At the anode a catalyst oxidizes the fuel, usually hydrogen, turning the fuel into a positively charged ion
and a negatively charged electron. The electrolyte is a substance specifically designed so ions can pass
through it, but the electrons cannot. The freed electrons travel through a wire creating the electric current.
The ions travel through the electrolyte to the cathode. Once reaching the cathode, the ions are reunited
with the electrons and the two react with a third chemical, usually oxygen, to create water or carbon
dioxide.
A block diagram of a fuel cell

The most important design features in a fuel cell are:

 The electrolyte substance. The electrolyte substance usually defines the type of fuel cell.
 The fuel that is used. The most common fuel is hydrogen.
 The anode catalyst, which breaks down the fuel into electrons and ions.

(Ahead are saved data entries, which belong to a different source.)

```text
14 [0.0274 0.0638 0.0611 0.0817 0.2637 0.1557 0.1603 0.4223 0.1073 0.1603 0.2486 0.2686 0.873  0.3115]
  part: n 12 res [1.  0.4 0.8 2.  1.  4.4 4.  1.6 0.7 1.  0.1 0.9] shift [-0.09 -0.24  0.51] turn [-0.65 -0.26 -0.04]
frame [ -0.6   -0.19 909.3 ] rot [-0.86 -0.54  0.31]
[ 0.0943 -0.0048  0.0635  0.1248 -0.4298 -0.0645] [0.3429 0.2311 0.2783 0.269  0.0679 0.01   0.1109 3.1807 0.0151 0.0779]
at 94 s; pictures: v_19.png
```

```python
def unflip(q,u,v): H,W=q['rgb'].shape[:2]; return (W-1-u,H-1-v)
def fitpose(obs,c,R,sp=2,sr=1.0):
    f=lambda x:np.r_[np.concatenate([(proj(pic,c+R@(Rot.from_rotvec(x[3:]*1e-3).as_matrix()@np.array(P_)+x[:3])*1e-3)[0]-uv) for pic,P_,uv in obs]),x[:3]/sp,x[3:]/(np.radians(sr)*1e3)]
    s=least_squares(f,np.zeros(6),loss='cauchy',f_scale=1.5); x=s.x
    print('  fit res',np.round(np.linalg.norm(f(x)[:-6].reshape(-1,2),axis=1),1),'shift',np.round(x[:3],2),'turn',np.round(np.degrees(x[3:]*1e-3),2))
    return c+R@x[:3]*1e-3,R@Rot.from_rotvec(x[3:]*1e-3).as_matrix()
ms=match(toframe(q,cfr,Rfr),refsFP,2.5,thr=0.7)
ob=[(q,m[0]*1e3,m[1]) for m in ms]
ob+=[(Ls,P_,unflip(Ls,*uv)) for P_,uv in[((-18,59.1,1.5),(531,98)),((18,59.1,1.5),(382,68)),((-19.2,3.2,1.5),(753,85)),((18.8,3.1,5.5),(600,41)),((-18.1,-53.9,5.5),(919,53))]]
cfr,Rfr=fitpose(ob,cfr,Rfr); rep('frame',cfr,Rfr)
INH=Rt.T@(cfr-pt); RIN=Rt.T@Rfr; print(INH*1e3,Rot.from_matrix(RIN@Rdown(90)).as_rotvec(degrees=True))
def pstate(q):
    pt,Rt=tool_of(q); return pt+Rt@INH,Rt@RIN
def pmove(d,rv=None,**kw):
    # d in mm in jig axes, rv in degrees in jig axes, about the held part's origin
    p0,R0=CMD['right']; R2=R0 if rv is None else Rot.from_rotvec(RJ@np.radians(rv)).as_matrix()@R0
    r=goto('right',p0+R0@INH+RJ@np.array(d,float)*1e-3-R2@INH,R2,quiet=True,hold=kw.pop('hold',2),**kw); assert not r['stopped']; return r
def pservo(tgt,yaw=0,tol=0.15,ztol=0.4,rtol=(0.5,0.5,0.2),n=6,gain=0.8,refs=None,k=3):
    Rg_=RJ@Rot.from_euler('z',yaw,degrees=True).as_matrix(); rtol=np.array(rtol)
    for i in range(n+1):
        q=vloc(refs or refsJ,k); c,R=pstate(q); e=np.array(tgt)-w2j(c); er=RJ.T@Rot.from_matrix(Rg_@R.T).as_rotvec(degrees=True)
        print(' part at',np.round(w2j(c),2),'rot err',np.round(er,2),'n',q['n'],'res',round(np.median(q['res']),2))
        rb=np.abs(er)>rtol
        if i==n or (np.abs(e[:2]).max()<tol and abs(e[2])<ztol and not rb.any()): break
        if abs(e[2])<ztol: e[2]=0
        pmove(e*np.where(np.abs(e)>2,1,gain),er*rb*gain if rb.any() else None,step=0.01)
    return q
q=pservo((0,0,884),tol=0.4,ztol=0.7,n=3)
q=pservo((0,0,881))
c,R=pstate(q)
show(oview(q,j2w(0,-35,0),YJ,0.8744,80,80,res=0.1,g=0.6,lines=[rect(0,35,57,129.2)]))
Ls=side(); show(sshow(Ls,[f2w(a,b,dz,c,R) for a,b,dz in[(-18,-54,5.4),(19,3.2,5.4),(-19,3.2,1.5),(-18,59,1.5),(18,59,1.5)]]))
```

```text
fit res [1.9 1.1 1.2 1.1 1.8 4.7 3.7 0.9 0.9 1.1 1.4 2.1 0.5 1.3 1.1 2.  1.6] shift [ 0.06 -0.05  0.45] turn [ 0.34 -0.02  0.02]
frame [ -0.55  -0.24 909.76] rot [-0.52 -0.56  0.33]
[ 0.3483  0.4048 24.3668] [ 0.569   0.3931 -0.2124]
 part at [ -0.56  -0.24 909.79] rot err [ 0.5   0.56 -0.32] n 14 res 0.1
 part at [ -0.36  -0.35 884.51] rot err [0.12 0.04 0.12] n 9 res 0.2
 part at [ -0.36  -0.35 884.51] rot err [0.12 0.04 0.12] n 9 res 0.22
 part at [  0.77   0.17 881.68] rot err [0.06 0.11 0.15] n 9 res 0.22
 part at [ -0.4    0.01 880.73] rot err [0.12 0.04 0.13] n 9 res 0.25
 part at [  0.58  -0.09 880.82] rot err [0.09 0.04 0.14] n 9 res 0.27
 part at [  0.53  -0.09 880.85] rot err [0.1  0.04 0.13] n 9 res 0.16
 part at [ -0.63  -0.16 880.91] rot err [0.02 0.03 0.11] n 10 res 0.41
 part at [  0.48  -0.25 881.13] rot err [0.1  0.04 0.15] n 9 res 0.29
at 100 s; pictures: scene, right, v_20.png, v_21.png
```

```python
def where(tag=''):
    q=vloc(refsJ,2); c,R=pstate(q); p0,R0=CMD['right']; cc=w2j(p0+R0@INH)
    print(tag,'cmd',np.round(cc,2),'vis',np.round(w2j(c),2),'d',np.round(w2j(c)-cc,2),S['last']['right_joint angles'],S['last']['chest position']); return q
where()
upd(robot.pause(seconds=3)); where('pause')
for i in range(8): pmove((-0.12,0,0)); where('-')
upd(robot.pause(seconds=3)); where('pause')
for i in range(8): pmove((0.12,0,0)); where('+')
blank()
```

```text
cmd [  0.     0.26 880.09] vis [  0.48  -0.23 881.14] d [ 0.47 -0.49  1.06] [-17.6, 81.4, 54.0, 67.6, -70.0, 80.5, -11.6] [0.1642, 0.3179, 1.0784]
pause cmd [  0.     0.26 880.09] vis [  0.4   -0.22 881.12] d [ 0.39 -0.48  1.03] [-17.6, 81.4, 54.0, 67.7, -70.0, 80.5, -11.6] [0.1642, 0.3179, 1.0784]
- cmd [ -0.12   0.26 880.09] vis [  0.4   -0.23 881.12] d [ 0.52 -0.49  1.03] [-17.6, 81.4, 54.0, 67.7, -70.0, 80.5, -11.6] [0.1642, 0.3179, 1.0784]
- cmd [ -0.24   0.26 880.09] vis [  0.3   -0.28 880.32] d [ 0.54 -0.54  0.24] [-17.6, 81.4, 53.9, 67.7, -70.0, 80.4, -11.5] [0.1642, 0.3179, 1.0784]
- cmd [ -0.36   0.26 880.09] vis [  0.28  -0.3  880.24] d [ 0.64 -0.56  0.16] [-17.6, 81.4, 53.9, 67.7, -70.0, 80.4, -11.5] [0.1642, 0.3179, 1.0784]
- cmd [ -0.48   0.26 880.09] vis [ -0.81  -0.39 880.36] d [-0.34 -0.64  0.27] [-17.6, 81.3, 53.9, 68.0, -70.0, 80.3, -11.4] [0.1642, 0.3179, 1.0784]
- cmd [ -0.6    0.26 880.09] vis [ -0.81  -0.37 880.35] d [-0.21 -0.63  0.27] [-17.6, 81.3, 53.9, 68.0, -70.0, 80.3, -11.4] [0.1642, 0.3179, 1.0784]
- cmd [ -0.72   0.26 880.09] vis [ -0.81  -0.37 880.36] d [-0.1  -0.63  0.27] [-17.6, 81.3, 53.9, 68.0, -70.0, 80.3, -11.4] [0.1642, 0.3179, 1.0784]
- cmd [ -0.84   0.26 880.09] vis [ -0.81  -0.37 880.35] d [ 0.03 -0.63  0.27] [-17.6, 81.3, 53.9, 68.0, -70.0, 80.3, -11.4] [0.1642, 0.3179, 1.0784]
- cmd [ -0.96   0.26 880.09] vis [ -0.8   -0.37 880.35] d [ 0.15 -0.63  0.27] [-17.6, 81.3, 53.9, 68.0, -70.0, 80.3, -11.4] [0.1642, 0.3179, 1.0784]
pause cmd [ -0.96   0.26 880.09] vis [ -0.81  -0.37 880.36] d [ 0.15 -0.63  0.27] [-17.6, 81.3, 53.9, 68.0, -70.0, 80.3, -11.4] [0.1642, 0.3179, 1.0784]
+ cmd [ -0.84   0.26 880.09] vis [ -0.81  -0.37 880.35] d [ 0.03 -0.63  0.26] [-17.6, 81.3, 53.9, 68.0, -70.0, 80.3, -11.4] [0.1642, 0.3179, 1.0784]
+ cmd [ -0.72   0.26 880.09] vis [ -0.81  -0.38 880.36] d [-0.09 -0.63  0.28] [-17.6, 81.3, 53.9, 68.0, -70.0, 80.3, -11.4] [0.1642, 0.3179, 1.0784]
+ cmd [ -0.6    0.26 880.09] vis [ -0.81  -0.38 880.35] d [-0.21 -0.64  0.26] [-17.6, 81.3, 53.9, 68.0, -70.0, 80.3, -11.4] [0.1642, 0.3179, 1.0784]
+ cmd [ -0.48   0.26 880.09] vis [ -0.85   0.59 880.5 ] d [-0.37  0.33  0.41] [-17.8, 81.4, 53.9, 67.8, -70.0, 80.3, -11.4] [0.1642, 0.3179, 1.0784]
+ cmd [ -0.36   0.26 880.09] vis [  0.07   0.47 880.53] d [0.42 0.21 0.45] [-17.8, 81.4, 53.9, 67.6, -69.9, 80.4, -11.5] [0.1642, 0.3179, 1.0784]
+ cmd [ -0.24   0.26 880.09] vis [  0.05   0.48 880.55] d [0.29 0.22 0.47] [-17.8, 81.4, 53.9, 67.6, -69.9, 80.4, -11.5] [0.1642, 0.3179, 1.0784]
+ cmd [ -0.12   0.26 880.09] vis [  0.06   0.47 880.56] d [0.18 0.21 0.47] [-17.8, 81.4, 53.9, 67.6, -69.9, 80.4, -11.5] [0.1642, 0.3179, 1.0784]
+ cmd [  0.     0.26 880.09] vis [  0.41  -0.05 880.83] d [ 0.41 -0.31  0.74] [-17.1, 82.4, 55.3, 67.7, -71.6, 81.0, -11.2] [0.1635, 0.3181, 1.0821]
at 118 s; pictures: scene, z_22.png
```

The anode catalyst is
usually made up of very fine platinum powder.
 The cathode catalyst, which turns the ions into the waste chemicals like water or carbon dioxide.
The cathode catalyst is often made up of nickel.

A typical fuel cell produces a voltage from 0.6 V to 0.7 V at full rated load. Voltage decreases as current
increases, due to several factors:

 Activation loss
 Ohmic loss (voltage drop due to resistance of the cell components and interconnects)
 Mass transport loss (depletion of reactants at catalyst sites under high loads, causing rapid loss
of voltage).[3]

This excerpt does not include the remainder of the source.